The episode is a reminder to anybody who writes or produces television that LGBTQ+ characters don’t need to be defined by their romantic relationships. Granted, in an industry that can still be incredibly regressive and tokenistic when it comes to LGBTQ+ representation – and in a world that still punishes and persecutes those who exist outside heterosexual norms – stories of sincere queer romance should always be welcome.

But episode four of Moments in Love seems to have been made specifically for LGBTQ+ individuals who could use reassurance that they are valid and valuable even on their own. Alicia doesn’t need to be married to Denise to “confirm” her sexuality or to prove that she deserves to be a mom.
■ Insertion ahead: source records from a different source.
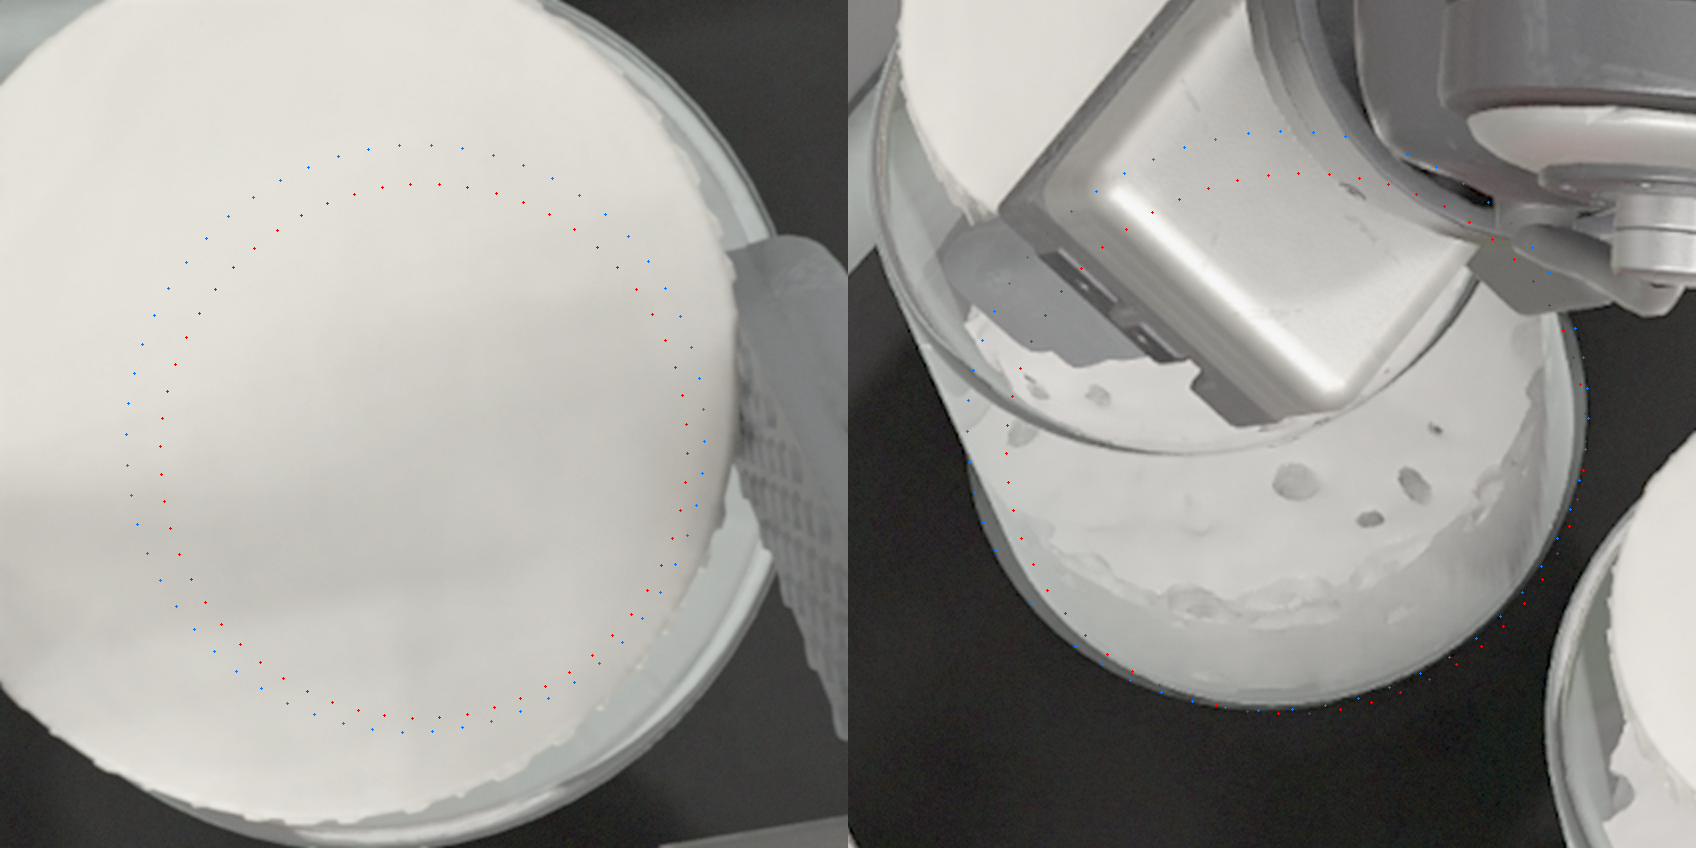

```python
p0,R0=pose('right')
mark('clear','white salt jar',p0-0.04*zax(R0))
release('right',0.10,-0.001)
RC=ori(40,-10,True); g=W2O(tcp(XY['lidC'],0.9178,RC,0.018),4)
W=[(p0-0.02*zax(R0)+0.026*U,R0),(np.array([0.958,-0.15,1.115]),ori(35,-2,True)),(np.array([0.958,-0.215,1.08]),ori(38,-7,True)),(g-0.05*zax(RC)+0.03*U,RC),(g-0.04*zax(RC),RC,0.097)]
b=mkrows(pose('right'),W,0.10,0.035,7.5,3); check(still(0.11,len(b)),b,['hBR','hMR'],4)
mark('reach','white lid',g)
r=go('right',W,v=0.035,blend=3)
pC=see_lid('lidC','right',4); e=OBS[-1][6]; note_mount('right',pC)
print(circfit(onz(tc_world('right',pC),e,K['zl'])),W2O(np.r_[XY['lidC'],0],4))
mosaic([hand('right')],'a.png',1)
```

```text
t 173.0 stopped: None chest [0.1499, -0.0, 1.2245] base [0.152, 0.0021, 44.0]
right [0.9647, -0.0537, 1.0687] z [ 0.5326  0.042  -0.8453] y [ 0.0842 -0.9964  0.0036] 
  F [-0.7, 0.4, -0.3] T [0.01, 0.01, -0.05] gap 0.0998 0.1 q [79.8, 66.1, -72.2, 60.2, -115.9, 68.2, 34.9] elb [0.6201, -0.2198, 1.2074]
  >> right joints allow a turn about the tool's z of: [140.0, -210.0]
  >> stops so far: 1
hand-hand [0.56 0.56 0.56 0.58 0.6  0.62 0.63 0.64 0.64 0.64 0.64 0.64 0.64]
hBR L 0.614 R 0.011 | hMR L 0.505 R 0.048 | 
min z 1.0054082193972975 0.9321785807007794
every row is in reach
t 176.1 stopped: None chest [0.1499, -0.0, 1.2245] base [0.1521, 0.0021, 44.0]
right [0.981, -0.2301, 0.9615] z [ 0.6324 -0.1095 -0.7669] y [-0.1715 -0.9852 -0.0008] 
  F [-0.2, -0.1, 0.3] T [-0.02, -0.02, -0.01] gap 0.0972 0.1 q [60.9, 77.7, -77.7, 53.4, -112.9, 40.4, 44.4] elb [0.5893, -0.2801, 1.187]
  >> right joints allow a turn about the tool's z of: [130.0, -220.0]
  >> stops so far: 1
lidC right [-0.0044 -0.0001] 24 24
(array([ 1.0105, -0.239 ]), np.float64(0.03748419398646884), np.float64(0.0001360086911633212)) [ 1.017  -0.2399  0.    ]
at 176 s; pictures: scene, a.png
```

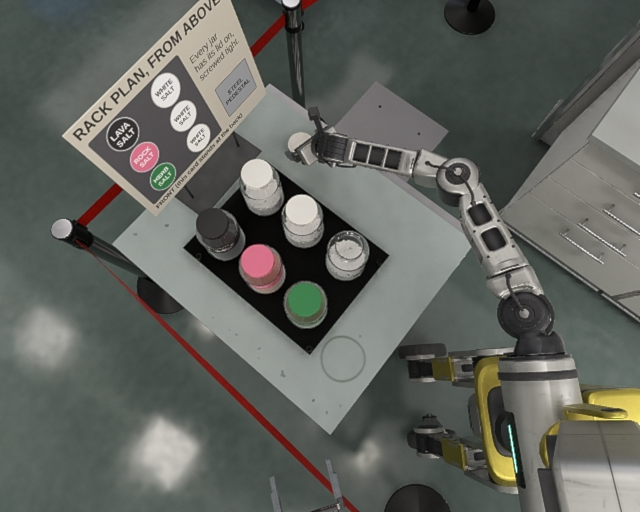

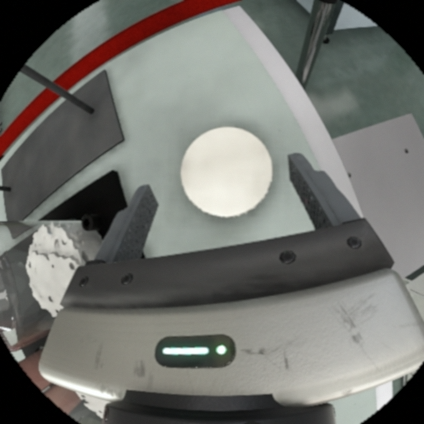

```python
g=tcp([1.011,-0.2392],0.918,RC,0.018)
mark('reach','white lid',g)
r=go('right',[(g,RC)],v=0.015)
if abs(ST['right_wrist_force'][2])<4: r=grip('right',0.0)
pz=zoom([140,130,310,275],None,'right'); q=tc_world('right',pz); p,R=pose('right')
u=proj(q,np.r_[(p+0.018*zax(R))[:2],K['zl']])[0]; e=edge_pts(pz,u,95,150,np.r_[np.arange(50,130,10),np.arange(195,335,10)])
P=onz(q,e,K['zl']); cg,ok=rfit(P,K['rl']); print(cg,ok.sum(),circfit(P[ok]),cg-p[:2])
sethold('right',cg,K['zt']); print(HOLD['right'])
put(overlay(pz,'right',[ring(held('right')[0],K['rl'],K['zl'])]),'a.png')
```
She is and has always been whole.

Naomi Akie plays as ALICIA and Lena Waithe plays Denise in the third season of ‘Master of None.’
Image courtesy of Netflix

But with all that said, it’s disappointing that the storytelling throughout the rest of Moments in Love just isn’t as thoughtful. Ansari maintains a deliberate pace for the entire season, at times spending minutes-on-end fixed on a single spot, ostensibly to allow every mundane interaction to feel charged with tension. It may have worked for Alicia’s solo episode, but for the increasingly fraught interactions between her and Denise, Ansari’s distant, isolating approach doesn’t ring true.

Moments in Love seems intent on portraying this marriage as monotonous from the get-go, when we can see that that isn’t the reality at all. To be clear, nothing is wrong with slow pacing and a uniform look. But the season’s style ends up preventing the central couple’s separation from feeling like the result of many changes and failed compromises. Instead, it feels inevitable, cynical.

This is ultimately the biggest thing getting in the way of Moments in Love’s success: at its worst, it draws dangerously close to being little more than a self-pitying screed from Ansari and Waithe. Their feelings about their respective mistakes and controversies are understandable, but it feels as if they’ve become so caught up in apologizing that they forgot to make any proper resolutions.

In fact, much of Moments in Love is spent with Denise simply thinking about the oncoming car crash of her marriage, without translating those thoughts into meaningful action. When she has a couple scenes alone with Dev, we learn that he isn’t in a very good place either. But again, we simply listen to them air out their frustrations before receiving mutual reassurance that is, frankly, unearned for these characters.

Master of None has always had a little bit of an ego to it, which is true for all series loosely based on their creators’ experiences. But this season, the show comes off overly defensive. Sure, it vaguely acknowledges what went wrong and how sorry Ansari and Waithe feel, but by having their sadness take up so much of their own scripts, it becomes unclear what they actually plan on doing about it.

It’s a miracle, then, that Alicia emerges as such a strong, inspiring figure without the help of previous seasons for build-up. And maybe she’s meant to act as the manifestation of who Ansari and Waithe wish they could be. But still, Alicia isn’t the center of this series. Ansari and Waithe try to step to the side, but they end up taking the spotlight with them. – Rappler.com

Master of None Presents: Moments in Love is streaming on Netflix.